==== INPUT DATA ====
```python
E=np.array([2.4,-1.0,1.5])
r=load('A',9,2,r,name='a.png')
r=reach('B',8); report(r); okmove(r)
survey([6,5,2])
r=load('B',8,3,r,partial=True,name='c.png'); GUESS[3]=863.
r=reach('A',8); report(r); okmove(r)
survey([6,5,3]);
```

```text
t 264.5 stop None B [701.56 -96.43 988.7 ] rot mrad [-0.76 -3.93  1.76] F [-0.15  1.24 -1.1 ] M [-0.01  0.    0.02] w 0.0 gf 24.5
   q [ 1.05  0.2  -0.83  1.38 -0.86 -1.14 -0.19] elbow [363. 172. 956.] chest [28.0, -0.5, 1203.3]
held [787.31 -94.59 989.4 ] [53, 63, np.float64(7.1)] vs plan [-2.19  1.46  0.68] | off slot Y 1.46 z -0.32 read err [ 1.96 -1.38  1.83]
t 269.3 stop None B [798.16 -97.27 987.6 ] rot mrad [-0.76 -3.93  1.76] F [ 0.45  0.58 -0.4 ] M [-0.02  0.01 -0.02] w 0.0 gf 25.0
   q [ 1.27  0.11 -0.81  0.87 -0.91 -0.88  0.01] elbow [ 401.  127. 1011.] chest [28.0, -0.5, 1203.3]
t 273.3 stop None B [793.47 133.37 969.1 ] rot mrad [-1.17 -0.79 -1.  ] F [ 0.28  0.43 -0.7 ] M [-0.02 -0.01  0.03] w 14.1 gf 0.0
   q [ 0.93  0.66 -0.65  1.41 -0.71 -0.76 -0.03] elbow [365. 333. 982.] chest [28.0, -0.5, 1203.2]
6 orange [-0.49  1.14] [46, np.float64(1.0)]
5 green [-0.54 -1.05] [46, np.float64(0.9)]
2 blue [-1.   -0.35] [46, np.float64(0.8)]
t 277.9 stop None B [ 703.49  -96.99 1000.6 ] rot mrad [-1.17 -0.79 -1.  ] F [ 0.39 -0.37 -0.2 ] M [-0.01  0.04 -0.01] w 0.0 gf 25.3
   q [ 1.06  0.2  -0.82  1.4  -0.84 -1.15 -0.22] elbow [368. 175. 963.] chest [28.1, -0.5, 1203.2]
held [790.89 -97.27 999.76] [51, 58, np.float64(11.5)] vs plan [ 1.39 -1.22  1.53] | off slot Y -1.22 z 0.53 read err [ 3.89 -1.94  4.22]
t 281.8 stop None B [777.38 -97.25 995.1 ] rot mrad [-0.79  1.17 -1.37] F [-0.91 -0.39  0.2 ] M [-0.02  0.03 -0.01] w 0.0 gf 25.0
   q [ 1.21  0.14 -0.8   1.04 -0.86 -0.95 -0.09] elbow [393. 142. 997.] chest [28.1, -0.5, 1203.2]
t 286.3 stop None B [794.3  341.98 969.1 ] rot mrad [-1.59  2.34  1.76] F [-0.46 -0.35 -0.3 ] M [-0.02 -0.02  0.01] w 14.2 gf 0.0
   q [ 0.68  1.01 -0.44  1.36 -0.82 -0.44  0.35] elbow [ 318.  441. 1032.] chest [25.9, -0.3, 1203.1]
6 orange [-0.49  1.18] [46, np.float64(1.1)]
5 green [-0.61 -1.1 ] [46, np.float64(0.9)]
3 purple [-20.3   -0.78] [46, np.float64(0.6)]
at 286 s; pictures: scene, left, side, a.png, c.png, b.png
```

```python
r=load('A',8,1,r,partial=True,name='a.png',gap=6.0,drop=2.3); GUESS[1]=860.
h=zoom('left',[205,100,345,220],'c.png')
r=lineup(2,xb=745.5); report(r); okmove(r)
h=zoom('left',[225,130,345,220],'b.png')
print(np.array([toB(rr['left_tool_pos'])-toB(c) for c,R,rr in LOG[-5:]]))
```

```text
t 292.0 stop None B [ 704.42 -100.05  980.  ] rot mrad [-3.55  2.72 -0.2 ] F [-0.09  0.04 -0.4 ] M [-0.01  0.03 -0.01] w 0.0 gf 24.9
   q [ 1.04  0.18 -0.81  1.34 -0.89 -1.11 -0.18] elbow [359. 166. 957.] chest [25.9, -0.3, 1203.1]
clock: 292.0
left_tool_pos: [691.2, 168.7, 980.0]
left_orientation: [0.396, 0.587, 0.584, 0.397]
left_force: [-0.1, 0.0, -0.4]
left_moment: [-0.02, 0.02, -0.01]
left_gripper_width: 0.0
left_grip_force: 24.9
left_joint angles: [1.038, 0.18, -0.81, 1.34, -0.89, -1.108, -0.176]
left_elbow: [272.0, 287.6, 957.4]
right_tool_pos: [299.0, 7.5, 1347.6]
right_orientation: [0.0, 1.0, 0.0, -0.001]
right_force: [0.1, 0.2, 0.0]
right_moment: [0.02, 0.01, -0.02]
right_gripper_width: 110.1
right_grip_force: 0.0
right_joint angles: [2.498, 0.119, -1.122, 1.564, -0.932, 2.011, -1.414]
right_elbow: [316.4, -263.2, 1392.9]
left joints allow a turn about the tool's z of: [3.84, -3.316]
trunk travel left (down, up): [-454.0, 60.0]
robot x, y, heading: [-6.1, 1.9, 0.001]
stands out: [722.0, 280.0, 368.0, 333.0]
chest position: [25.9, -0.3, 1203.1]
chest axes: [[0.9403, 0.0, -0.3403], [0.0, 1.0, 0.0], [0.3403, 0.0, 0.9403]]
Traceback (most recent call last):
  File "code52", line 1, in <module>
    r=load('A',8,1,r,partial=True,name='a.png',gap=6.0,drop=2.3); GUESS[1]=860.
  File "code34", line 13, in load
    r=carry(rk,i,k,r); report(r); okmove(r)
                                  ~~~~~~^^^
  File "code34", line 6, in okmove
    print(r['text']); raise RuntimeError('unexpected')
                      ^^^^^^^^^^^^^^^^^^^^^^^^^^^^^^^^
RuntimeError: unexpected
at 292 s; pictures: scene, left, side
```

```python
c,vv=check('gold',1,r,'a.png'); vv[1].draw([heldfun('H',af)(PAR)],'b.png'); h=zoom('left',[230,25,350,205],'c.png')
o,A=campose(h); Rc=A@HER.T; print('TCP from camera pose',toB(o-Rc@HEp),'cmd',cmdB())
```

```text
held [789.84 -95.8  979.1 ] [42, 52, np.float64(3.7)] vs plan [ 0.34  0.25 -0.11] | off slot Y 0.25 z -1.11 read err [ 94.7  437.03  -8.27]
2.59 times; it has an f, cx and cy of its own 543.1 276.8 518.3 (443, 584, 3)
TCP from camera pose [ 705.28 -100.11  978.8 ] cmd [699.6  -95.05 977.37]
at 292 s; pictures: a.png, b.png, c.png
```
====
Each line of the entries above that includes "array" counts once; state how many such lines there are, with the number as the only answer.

2